Vejamos também as guerras que estão a devastar o nosso mundo. É possível estabelecer uma ligação direta entre a violência contra as mulheres, a opressão civil e os conflitos. O modo como uma sociedade trata a metade feminina da sua população é um indicador significativo de como tratará outras pessoas.

Mesmo em sociedades pacíficas, muitas mulheres estão em perigo de morte dentro das suas próprias casas.

Existe até desigualdade de género na nossa resposta à crise climática. As iniciativas para reduzir e reciclar são predominantemente direcionadas às mulheres, enquanto os homens são mais propensos a confiar em soluções tecnológicas que ainda não foram testadas. As mulheres economistas e deputadas têm mais propensão do que os homens a apoiar políticas pró-ambientais.

Por último, a representação política é a prova mais clara da diferença de poder entre os sexos. As mulheres são superadas em número, numa média de 3 para 1, nos parlamentos de todo o mundo, mas a sua presença está fortemente correlacionada com a inovação e o investimento em saúde e em educação. Não é por acaso que os governos que estão a redefinir o seu sucesso económico, com a inclusão do bem-estar e da sustentabilidade, são liderados por mulheres.

Por isso, uma das minhas primeiras prioridades nas Nações Unidas foi a de trazer mais mulheres para a nossa liderança. Já alcançámos a paridade de género ao nível mais sénior, dois anos antes do previsto, e temos um plano para alcançar a paridade em todos os níveis da organização nos próximos anos.

O nosso mundo passa por dificuldades e a igualdade de género é uma parte essencial da resposta.
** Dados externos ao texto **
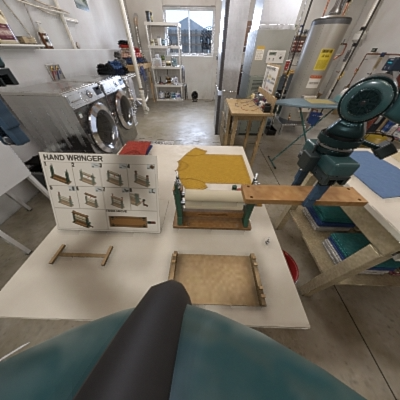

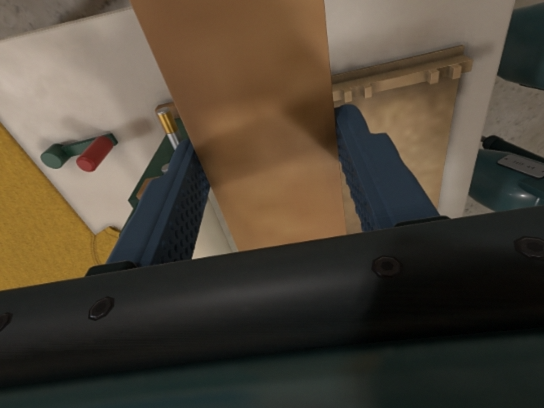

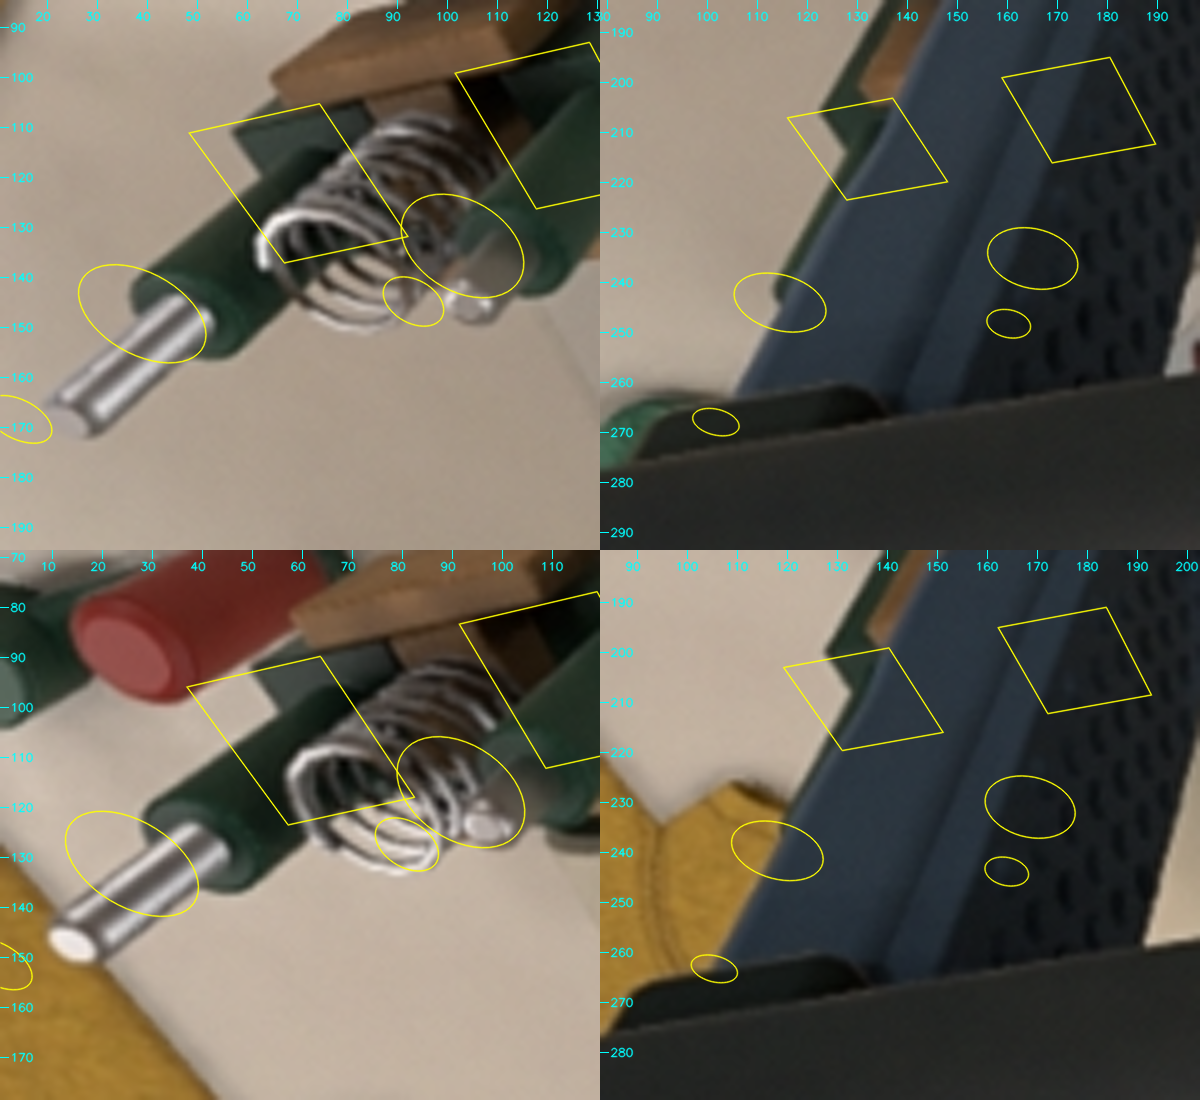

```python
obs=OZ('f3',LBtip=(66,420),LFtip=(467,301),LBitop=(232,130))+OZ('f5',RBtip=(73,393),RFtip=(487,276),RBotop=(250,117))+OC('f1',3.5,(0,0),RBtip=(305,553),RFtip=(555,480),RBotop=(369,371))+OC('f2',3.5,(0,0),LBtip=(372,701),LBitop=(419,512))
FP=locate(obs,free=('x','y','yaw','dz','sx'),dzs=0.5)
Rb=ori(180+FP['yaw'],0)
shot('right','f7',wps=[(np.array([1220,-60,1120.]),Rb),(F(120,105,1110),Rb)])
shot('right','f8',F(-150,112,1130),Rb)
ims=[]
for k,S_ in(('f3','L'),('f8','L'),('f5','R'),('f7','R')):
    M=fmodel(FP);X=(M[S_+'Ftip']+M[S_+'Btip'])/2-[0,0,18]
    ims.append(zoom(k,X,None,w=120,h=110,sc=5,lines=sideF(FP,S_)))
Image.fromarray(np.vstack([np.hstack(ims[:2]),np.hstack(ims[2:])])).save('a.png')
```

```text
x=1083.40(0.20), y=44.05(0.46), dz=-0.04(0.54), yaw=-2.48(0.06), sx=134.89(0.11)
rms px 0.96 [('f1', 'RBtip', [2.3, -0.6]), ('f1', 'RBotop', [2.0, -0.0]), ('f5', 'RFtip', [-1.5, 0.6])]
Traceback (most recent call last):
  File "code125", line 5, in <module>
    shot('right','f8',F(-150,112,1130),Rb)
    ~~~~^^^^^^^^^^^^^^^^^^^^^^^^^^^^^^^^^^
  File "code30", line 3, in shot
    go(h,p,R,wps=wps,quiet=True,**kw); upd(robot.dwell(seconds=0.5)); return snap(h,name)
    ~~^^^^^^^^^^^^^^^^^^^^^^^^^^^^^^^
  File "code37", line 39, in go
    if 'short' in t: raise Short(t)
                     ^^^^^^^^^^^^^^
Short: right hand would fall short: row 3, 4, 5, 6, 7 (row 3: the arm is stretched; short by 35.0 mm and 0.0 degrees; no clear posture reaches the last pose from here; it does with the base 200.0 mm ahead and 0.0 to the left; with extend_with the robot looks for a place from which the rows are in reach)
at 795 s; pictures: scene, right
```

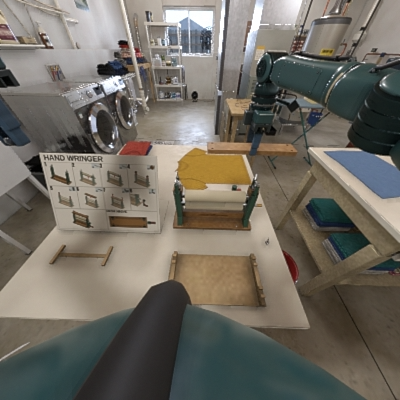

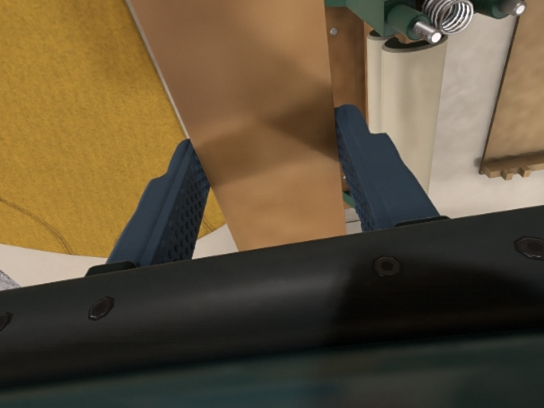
Os problemas criados pelo homem têm soluções impulsionadas por humanos. A igualdade de género é um meio de redefinir e transformar o poder que trará benefícios para todos.

O século XXI deve ser o século da igualdade das mulheres nas negociações de paz, nas negociações comerciais, nos conselhos de administração, nas salas de aula, no G20 e nas Nações Unidas.

É hora de parar de tentar mudar as mulheres e começar a mudar os sistemas que as impedem de alcançar o seu potencial.